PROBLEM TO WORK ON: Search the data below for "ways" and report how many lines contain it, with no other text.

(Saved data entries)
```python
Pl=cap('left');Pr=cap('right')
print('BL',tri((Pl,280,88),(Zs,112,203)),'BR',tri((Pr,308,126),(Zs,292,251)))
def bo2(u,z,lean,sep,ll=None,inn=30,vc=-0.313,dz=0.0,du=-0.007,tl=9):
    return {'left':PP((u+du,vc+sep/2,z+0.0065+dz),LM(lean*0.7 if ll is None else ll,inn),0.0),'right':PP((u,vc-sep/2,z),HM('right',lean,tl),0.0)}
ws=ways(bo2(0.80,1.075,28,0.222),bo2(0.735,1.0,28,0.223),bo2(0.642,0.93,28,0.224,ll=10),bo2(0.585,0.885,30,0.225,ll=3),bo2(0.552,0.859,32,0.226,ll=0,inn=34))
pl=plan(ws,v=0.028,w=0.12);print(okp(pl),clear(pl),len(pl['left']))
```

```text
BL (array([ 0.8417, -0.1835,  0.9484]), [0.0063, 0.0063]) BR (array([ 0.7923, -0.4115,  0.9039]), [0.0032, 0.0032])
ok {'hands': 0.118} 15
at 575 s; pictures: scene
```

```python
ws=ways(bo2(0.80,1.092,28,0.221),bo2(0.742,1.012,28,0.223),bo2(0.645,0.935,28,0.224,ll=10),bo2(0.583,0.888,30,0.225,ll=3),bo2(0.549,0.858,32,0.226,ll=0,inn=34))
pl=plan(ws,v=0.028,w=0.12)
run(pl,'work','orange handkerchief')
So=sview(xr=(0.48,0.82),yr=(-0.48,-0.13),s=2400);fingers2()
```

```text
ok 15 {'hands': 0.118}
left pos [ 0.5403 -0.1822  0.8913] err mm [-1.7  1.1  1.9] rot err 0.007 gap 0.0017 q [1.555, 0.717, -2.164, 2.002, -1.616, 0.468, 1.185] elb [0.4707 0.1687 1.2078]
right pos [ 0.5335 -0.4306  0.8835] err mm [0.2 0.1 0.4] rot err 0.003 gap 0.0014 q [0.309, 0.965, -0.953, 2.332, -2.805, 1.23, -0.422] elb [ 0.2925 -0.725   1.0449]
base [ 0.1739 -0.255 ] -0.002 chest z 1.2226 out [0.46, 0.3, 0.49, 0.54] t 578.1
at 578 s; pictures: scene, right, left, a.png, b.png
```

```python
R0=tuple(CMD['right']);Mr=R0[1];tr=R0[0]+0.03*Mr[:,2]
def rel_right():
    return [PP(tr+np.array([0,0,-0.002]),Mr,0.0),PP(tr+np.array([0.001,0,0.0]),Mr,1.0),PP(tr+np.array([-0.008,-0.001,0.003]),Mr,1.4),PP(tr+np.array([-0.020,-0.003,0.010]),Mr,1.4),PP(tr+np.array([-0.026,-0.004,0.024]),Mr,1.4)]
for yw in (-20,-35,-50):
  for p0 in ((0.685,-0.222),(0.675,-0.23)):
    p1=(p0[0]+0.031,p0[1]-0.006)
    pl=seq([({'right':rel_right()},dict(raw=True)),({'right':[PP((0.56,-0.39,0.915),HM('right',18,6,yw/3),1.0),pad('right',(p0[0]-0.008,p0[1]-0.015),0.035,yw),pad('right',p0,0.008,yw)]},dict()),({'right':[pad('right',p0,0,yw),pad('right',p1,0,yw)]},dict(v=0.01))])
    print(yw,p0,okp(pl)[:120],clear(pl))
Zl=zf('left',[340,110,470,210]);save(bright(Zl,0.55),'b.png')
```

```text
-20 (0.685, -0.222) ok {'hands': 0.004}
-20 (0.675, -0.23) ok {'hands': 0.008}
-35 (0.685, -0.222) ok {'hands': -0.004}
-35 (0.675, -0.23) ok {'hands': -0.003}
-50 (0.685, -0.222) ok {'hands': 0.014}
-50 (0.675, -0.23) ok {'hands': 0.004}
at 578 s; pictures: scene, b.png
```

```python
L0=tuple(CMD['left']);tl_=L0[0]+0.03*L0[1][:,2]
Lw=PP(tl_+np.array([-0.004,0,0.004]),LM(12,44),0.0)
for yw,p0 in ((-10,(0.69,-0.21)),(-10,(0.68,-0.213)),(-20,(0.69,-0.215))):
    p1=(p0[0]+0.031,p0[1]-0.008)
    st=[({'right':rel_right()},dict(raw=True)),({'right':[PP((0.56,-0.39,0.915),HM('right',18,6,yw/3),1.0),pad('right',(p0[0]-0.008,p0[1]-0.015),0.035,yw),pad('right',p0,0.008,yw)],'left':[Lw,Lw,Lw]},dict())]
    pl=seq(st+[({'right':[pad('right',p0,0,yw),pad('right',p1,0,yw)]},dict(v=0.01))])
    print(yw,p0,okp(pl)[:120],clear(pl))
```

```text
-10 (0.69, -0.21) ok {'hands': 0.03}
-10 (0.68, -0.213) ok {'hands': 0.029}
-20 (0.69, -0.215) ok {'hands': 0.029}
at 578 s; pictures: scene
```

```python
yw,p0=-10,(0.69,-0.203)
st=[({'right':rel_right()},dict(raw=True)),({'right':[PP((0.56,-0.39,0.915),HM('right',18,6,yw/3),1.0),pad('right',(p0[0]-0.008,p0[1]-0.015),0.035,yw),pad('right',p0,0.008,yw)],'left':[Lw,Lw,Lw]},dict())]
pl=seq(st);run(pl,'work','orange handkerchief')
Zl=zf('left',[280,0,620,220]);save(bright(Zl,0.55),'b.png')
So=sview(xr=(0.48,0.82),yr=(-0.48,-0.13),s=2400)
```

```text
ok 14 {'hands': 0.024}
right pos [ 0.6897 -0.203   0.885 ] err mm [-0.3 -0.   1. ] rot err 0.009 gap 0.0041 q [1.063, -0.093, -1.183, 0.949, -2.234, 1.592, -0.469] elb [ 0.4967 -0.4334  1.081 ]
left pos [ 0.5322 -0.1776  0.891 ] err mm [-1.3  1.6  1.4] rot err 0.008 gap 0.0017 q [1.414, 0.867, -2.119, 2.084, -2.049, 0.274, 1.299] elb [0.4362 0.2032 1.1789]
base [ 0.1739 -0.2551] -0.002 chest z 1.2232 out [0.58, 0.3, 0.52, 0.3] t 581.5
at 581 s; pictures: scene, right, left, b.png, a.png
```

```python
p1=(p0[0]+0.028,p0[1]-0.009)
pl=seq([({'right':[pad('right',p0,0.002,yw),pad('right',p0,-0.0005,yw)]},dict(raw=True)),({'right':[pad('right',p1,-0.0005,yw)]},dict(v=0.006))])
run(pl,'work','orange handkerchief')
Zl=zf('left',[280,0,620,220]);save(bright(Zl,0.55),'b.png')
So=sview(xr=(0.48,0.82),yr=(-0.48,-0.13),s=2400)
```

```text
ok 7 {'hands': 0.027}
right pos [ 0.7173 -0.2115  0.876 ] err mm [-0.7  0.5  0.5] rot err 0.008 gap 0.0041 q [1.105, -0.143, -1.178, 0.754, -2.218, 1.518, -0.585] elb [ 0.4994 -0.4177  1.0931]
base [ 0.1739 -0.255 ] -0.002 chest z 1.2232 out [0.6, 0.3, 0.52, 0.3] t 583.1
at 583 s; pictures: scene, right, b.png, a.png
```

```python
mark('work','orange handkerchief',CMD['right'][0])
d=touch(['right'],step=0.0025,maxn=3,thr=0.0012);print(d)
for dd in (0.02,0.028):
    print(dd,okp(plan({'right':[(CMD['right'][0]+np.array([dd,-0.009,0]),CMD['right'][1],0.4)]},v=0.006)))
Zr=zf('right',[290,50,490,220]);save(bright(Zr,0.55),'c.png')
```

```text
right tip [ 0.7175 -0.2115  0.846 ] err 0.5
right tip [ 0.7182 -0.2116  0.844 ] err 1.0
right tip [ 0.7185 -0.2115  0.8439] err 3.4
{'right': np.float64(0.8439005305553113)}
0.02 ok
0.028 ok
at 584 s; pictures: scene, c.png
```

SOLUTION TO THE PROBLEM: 2